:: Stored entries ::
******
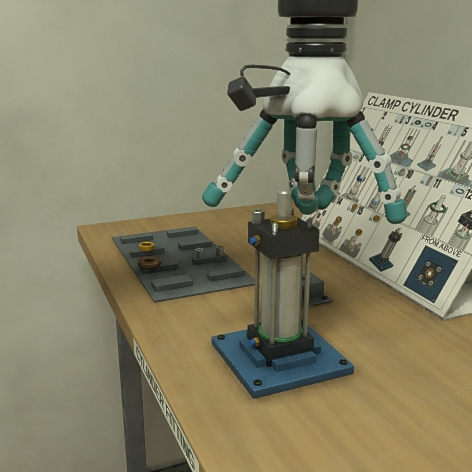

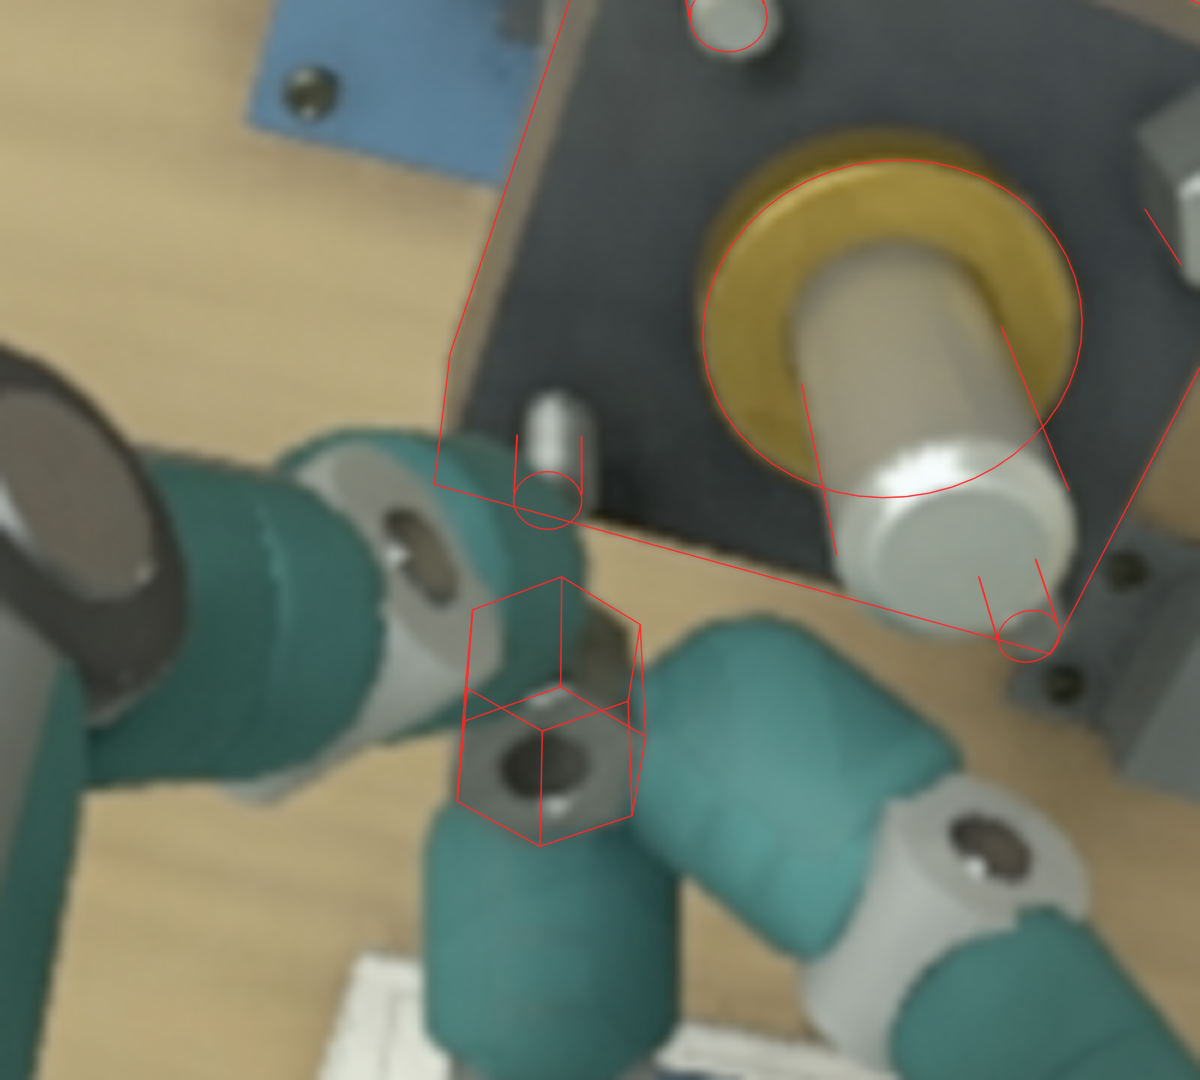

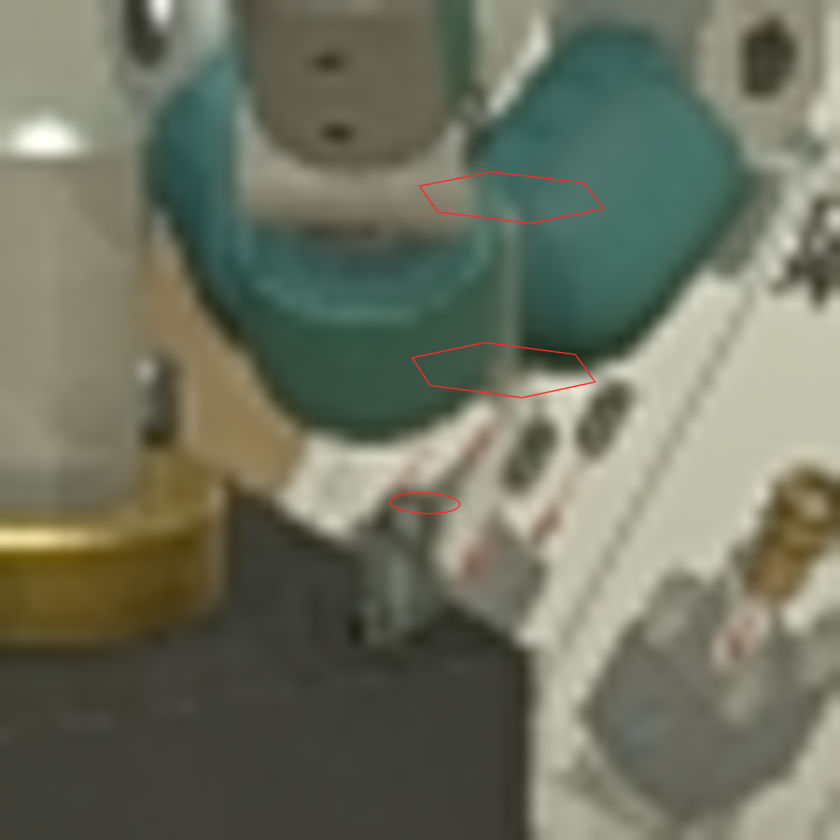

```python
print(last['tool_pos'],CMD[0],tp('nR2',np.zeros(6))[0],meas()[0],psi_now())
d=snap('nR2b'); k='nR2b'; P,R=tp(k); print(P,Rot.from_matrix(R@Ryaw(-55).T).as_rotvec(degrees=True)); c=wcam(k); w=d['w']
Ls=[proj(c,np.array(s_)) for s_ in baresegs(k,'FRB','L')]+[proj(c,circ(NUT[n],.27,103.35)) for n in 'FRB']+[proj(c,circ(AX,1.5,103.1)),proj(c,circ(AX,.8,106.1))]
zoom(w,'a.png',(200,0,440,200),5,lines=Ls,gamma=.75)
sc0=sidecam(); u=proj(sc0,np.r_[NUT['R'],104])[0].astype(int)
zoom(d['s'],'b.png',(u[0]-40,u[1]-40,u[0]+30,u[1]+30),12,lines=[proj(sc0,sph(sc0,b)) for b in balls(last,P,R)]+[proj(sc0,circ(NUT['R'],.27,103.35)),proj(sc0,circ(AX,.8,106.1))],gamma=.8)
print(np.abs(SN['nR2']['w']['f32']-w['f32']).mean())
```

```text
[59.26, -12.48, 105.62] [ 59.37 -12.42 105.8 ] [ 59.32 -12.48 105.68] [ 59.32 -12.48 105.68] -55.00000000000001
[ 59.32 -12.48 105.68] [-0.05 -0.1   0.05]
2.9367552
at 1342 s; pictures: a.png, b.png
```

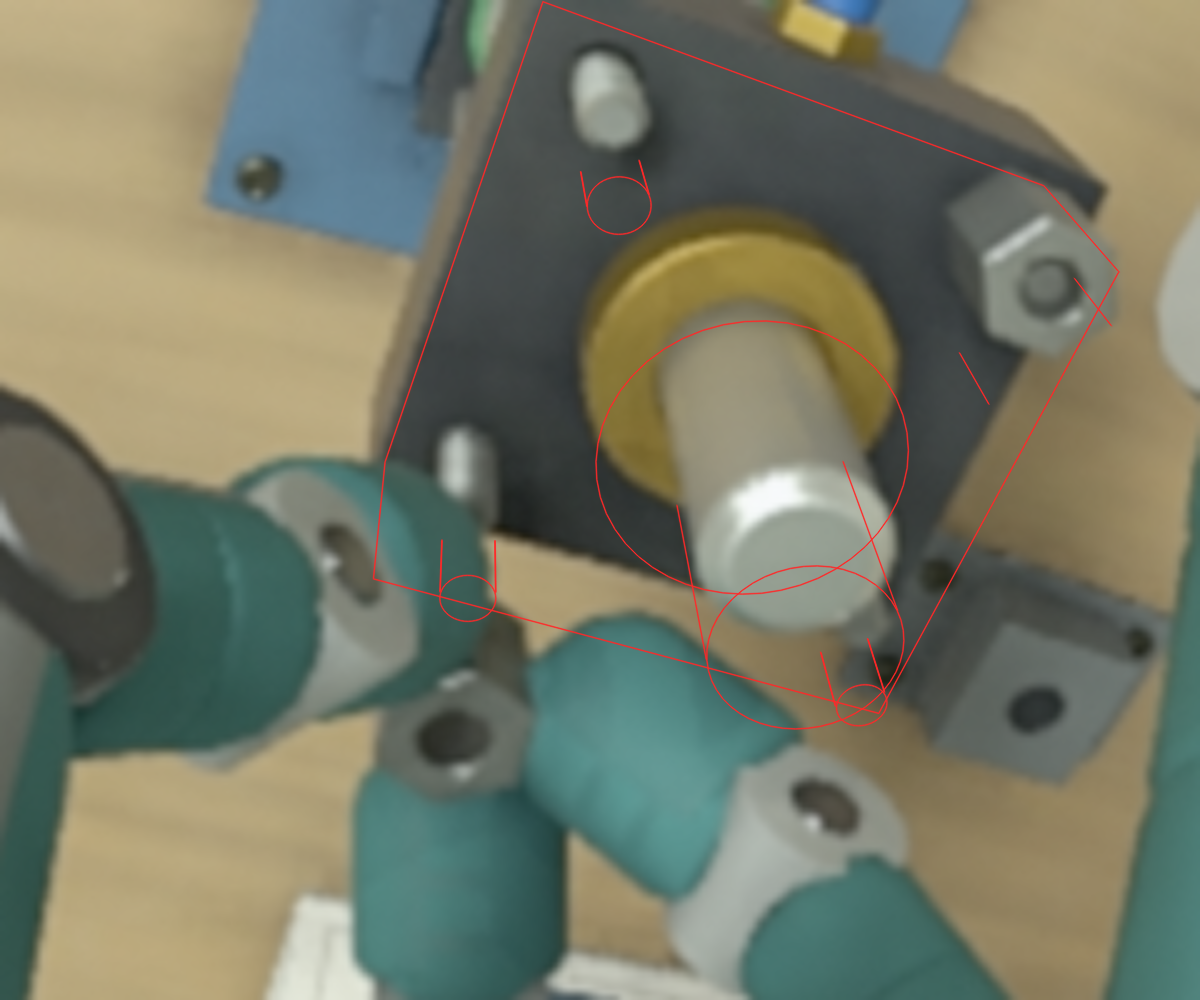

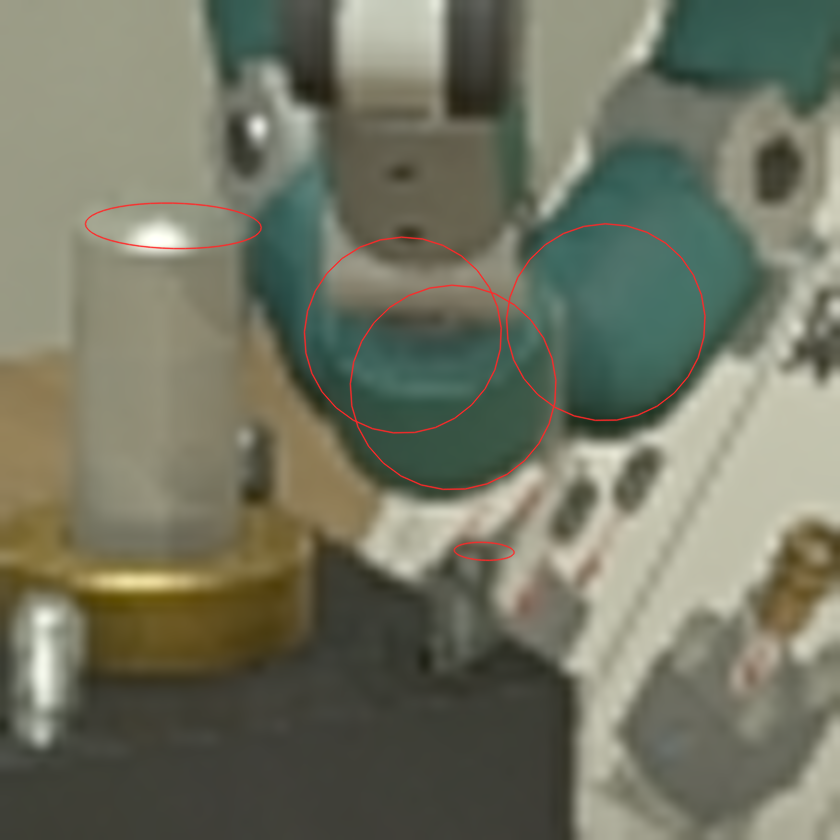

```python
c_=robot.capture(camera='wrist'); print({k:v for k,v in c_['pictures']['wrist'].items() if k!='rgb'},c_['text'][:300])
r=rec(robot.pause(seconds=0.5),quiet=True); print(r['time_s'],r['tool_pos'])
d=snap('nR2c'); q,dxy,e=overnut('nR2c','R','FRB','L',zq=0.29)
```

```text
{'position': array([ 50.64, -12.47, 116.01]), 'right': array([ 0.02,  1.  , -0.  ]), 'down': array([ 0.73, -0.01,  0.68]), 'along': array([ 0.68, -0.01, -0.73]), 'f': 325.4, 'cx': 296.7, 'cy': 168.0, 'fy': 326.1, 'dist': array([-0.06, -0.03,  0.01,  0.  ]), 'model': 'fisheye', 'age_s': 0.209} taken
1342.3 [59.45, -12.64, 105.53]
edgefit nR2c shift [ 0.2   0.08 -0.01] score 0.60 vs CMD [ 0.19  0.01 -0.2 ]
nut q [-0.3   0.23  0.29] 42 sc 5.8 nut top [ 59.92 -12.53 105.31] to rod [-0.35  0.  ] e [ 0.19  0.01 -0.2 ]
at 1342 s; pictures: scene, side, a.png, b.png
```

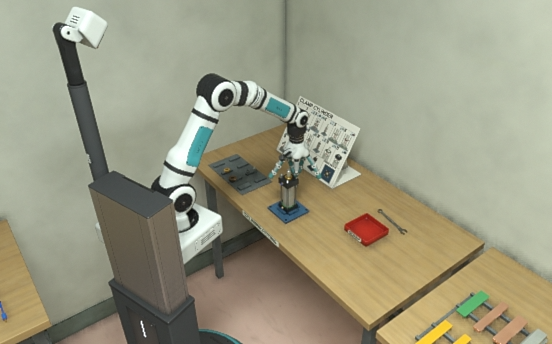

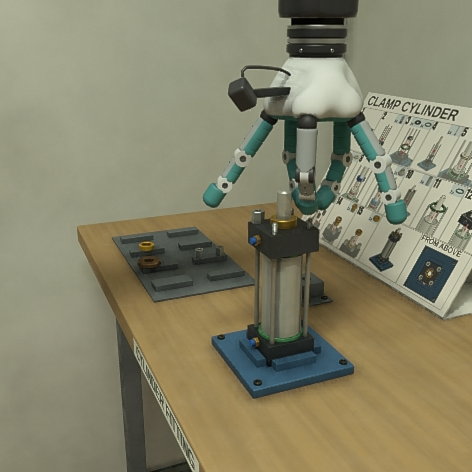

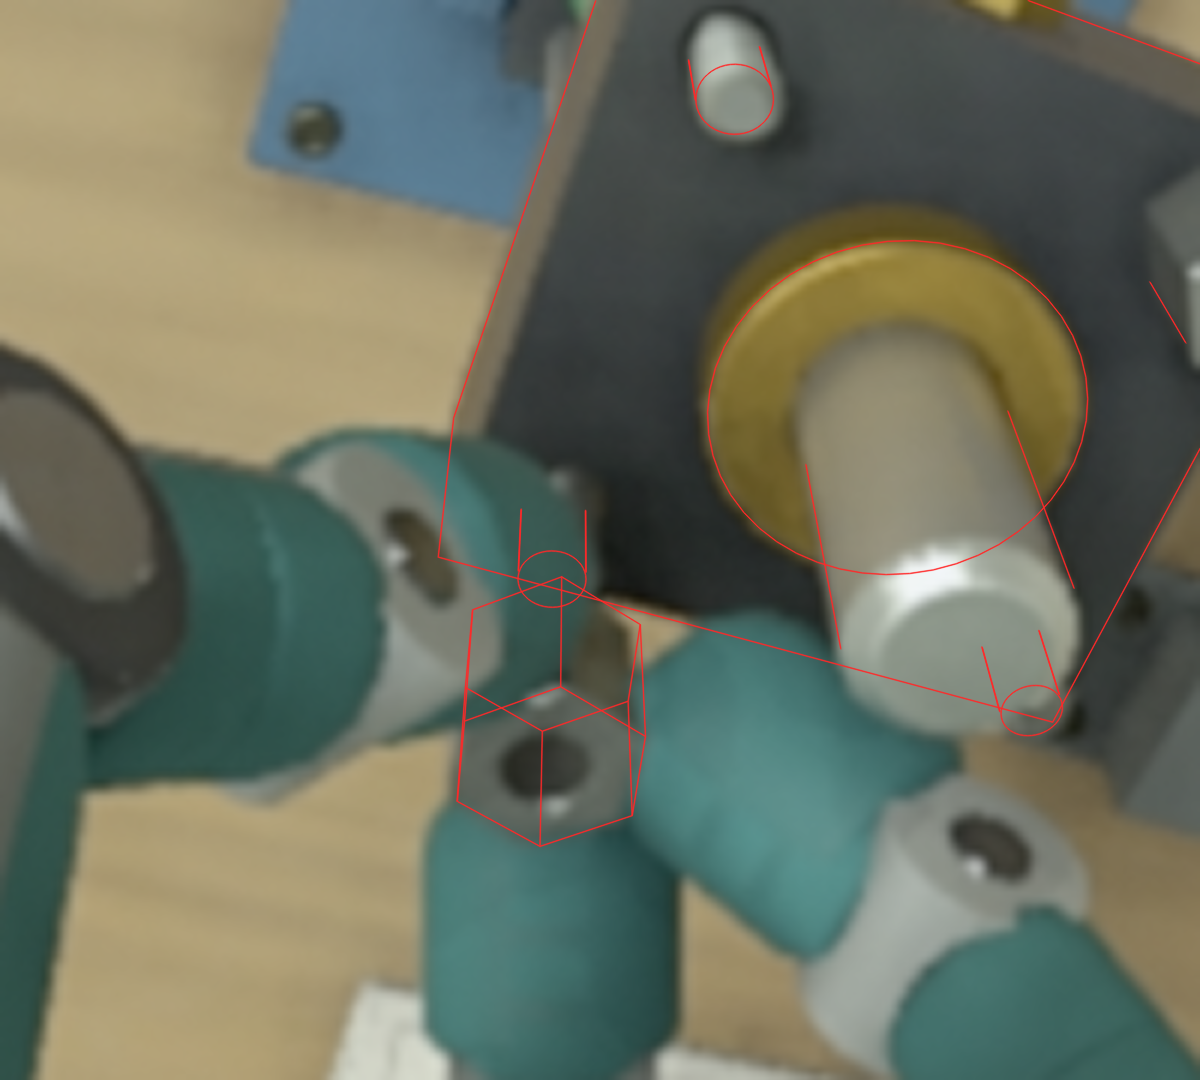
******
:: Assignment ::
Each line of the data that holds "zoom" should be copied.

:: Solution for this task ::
zoom(w,'a.png',(200,0,440,200),5,lines=Ls,gamma=.75)
zoom(d['s'],'b.png',(u[0]-40,u[1]-40,u[0]+30,u[1]+30),12,lines=[proj(sc0,sph(sc0,b)) for b in balls(last,P,R)]+[proj(sc0,circ(NUT['R'],.27,103.35)),proj(sc0,circ(AX,.8,106.1))],gamma=.8)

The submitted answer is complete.